HYBRID EVENT: You can participate in person at Madrid, Spain or Virtually from your home or work.

9th Edition of International Conference on Dentistry
and Oral Health

September 02-04, 2024 | Madrid, Spain

September 02-04, 2024 | Madrid, Spain
ICDO 2018

Alexander Jon Cresswell Boyes

Alexander Jon Cresswell Boyes, Speaker at Oral Health Conferences
Queen Mary University of London, United Kingdom
Title: Understanding the difficulties in using artificial teeth for pre-clinical teaching


Introduction: Within dental education, there is a distinct need for hands-on pre-clinical training before a patient’s treatment is carried out for the first time. Throughout the years, numerous techniques have been developed to teach students the anatomy and to perform various dental techniques. The standard practice within the UK is a combination of using artificial models and extracted human teeth during pre-clinical training. Both techniques have advantages and disadvantages, however, extracted teeth are seen as the gold standard, but due to low availability dental schools have had to rely more heavily on the use of artificial models. Students’ perception, however, shows a dissatisfaction with artificial models due to physical characteristics of these teeth, making them more difficult to treat compared to natural. Students recognise the advantage of these artificial models but suggest improvements, such as the hardness of resin teeth to reflect the hardness of natural tissues.
Objective: The aim of the study was to understand the differences in mechanical properties between extracted human teeth and commercially available artificial models.
Methods: In the study mechanical testing carried out included microhardness, tensile strength, and fracture toughness. Sound extracted human teeth were selected and imaged using X-ray microtomography (XMT) to ensure no presence of caries. Microhardness was carried out using 2 mm slices of teeth using Vicker’s indentation with a load of 25 gf for 12 secs, and a maximum of 90 indentations was made across both enamel and dentine. Tensile strength was carried out using a micro-tensile tester under a scanning electron microscope. Fracture toughness was measured using Vicker’s indentation with a load of 500 gf and measuring the fracture lines using optical microscopy and XMT. An experiment was designed to measure the force dentists applied when cutting both extracted and artificial teeth. With teeth being mounted to a 3-axis load cell, and force data being recorded in real-time as dentists performed a Class I cavity preparation. Results: Results from the microhardness showed extracted enamel and dentine was harder than artificial, with this being confirmed with the fracture toughness. Tensile measurements showed artificial enamel and dentine had a higher tensile strength compared to extracted suggesting a higher elasticity in the artificial. Contrary to what was found in the mechanical testing, it was found that the dentists exhibited more than double the force to cut artificial teeth compared to extracted. Non-clinicians were asked to perform the same procedure and showed similar results, suggesting that there is difficulty in performing dental procedures on artificial models. Conclusion: Further testing looking into Young’s modulus of each material may offer an explanation as to why there is a difference between performing procedures on the two materials.

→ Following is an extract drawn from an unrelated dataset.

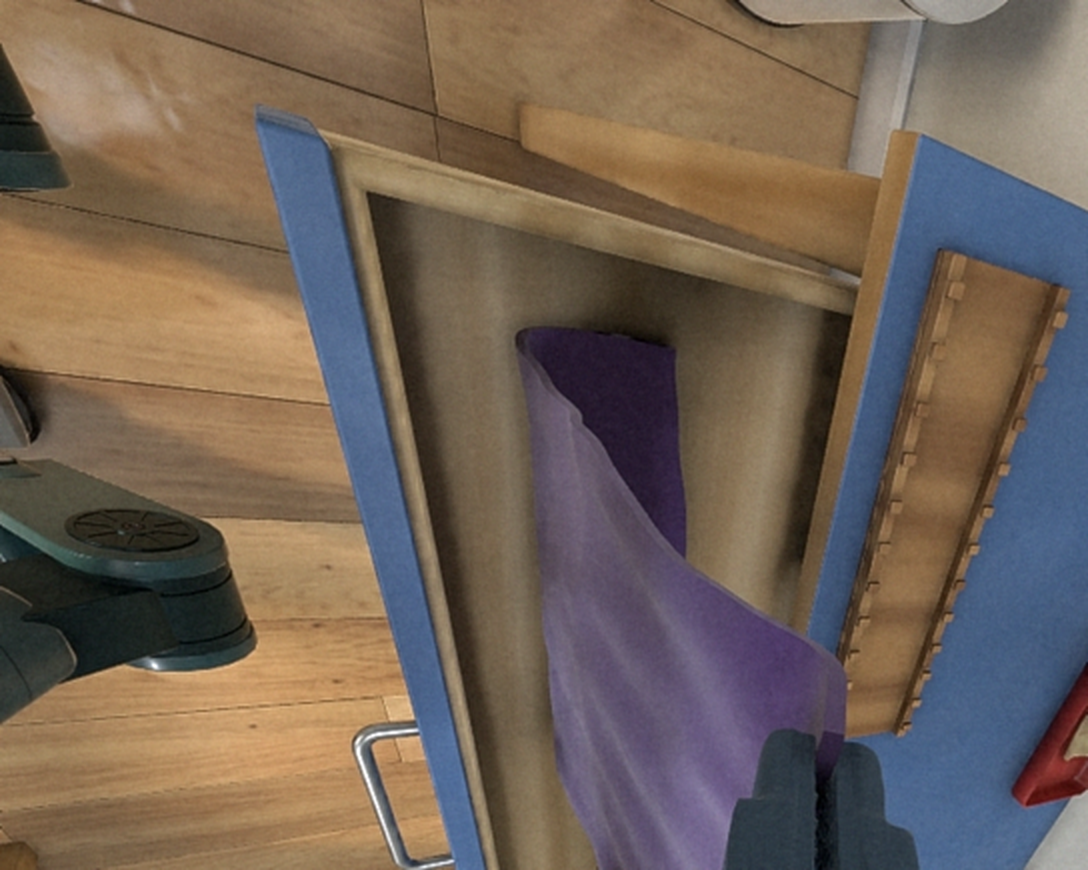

I’m a PhD student in the Centre of Oral Bioengineering at the Institute of Dentistry (Queen Mary University of London, England, UK), currently researching 3D Printing Teeth using X-Ray Microtomography for pre-clinical training. The project aims to look at techniques in 3D printing artificial teeth with similar mechanical and physical properties to extracted, for pre-clinical training, using data collected from X-ray microtomography (micro-CT). I originally graduated from Swansea University (Wales, UK) where I undertook both a Bachelor’s in Medical Studies and Humanities (2014) and a Master’s in Nanomedicine (2015). My research interests include (but not limited to); additive manufacturing, material engineering, imaging, computer modelling, dental education, regenerative medicine, and nanotechnology.